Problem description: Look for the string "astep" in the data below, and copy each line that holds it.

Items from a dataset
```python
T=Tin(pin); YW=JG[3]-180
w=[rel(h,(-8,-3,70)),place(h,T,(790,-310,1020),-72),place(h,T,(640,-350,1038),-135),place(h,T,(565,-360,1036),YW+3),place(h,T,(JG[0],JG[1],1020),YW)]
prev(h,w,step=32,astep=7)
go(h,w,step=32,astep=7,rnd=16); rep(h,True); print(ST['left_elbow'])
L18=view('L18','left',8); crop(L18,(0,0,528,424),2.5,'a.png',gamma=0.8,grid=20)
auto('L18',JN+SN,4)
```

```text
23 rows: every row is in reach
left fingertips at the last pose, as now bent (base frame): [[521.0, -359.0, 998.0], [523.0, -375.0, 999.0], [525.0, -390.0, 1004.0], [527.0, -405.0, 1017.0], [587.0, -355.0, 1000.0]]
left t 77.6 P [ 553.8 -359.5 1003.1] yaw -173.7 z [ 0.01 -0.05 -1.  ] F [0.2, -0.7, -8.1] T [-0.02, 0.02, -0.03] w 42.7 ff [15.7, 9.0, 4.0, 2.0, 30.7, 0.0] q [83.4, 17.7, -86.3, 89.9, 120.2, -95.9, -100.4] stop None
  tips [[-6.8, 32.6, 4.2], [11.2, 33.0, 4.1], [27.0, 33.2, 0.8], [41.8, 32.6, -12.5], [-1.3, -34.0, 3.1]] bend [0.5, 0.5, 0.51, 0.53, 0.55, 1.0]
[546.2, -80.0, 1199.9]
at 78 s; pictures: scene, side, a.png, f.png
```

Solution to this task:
prev(h,w,step=32,astep=7)
go(h,w,step=32,astep=7,rnd=16); rep(h,True); print(ST['left_elbow'])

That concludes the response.